- Location: Charlottesville, Virginia, USA
- Appellation: Monticello AVA
- Founded: 2000
- Key people: Dave Matthews, owner Kirsty Harmon, winemaker Justin Bennett, TR Manager Ryan Bennett, Club Manager Scott Wilcox, Operations Manager
- Cases/yr: 5,500
- Known for: Petit Verdot
- Varietals: Chardonnay, Cabernet Sauvignon, Merlot, Viognier, Petit Verdot
- Tasting: Open to the Public, small fee required
- Website: www.blenheimvineyards.com

= Blenheim Vineyards =

Winery in Albemarle, Virginia, US

Blenheim Vineyards is a winery located in the Piedmont region of the Commonwealth of Virginia in the county of Albemarle. It is located within both the Virginia and Monticello viticultural areas and is among the 23 wineries located on the "Monticello Wine Trail".

==History==
Blenheim Vineyards is located on the historic Virginia farm claimed in 1730 by Secretary of the Virginia Colony John Carter who had a grant for 9,350 acres of land in Albemarle County, Virginia just south of Monticello near what is now known as Carter's Mountain. Carter maintained a mill there and his son Colonel Edward Carter built the first house there at Blenheim. The British Commander Major General William Philips resided at Blenheim while a prisoner during the Revolutionary War. Both Thomas Jefferson and Martha Jefferson were frequent guests at Blenheim during Phillips' captivity there. The Blenheim house was offered for sale at a public auction in 1840 after the original house had been destroyed by fire.
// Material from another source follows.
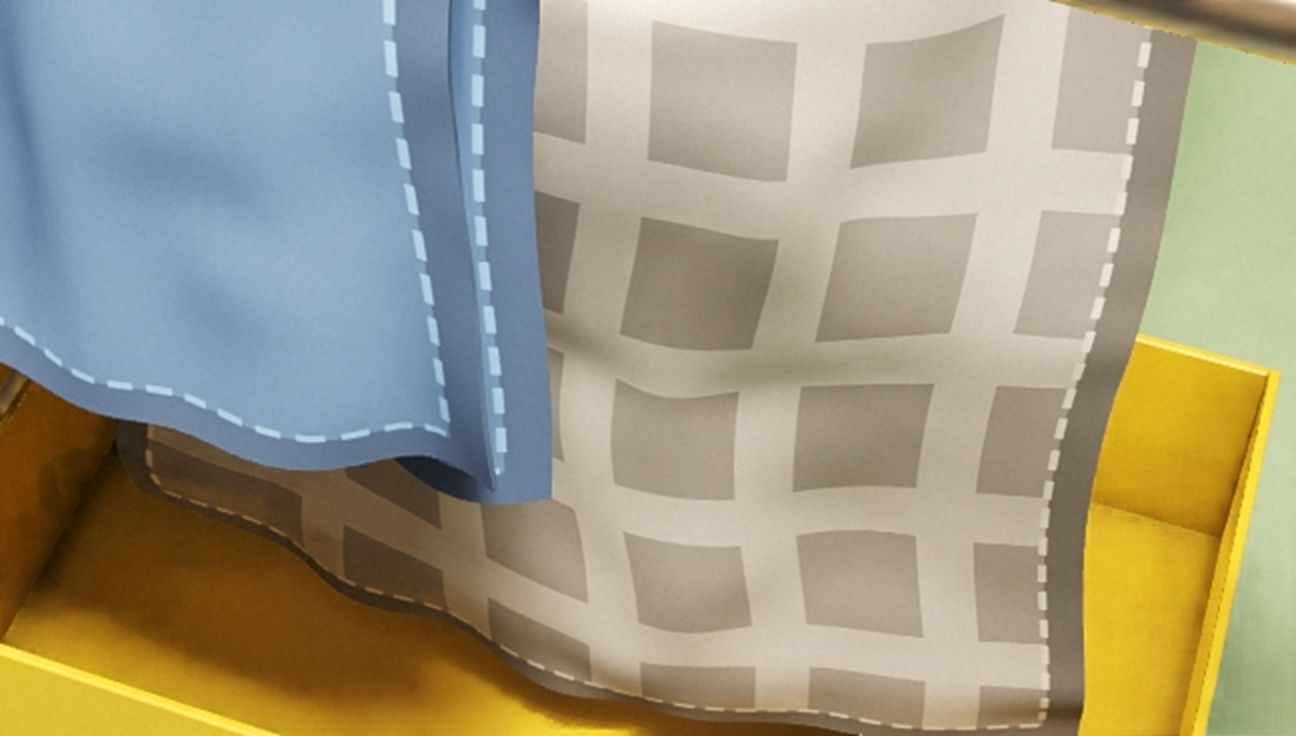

Blenheim farm was purchased in 1999 by musician Dave Matthews of the Dave Matthews Band. The Matthews family purchased the land to preserve Blenheim's historical significance and to eventually farm the land in some way. The Matthews family made the decision to plant new grape vines on the remnants of an old vineyard that was on the property. Brad McCarthy was one of the original winemakers at Blenheim Vineyards along with Peter Matthews. Dave Matthews is on the growing list of celebrities who own wineries and vineyards.

In 2008 the current Blenheim winemaker Kirsty Harmon joined Blenheim vineyards. Harmon, one of several female winemakers in Virginia, is a graduate of the University of Virginia and studied under Virginia winemaker Gabriele Rausse at the Kluge Estate owned by the deceased billionaire John Kluge's ex-wife Patricia Kluge.

==Production==
Blenheim Vineyards has 30 acre under vine. The first planting was in 2000 and the second planting was in 2007. The grapes growing on the Blenheim property include Viognier, Chardonnay, Cabernet Franc, Cabernet Sauvignon, and Petit Verdot. Some grapes used in Blenheim wines are also sourced from other Virginia growers. Currently the winery produces 5500 winecase.

Blenheim makes their Viogniers by using a mix of both barrel and tank fermented wine. Blenheim also relies on neutral, straightforward yeast strains, and use exclusively screw-cap closures on all of their wines.